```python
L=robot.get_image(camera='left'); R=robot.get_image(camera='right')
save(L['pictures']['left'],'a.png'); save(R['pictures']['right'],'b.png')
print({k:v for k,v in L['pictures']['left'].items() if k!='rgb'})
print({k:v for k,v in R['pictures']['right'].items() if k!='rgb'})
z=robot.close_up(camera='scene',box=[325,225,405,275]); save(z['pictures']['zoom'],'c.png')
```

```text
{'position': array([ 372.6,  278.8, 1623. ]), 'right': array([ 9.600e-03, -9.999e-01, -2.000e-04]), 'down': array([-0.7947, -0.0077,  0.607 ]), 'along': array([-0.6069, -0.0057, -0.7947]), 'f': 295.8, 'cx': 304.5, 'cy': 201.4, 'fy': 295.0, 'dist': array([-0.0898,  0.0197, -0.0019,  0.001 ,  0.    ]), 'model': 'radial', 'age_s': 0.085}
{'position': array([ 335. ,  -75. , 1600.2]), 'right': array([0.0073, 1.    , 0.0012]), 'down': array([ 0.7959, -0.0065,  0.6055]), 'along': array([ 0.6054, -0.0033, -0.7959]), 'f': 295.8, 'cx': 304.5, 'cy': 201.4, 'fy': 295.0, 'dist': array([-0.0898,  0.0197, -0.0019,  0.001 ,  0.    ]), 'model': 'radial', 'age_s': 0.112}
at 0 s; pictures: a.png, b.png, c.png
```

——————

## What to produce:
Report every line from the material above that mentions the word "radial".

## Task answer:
{'position': array([ 372.6,  278.8, 1623. ]), 'right': array([ 9.600e-03, -9.999e-01, -2.000e-04]), 'down': array([-0.7947, -0.0077,  0.607 ]), 'along': array([-0.6069, -0.0057, -0.7947]), 'f': 295.8, 'cx': 304.5, 'cy': 201.4, 'fy': 295.0, 'dist': array([-0.0898,  0.0197, -0.0019,  0.001 ,  0.    ]), 'model': 'radial', 'age_s': 0.085}
{'position': array([ 335. ,  -75. , 1600.2]), 'right': array([0.0073, 1.    , 0.0012]), 'down': array([ 0.7959, -0.0065,  0.6055]), 'along': array([ 0.6054, -0.0033, -0.7959]), 'f': 295.8, 'cx': 304.5, 'cy': 201.4, 'fy': 295.0, 'dist': array([-0.0898,  0.0197, -0.0019,  0.001 ,  0.    ]), 'model': 'radial', 'age_s': 0.112}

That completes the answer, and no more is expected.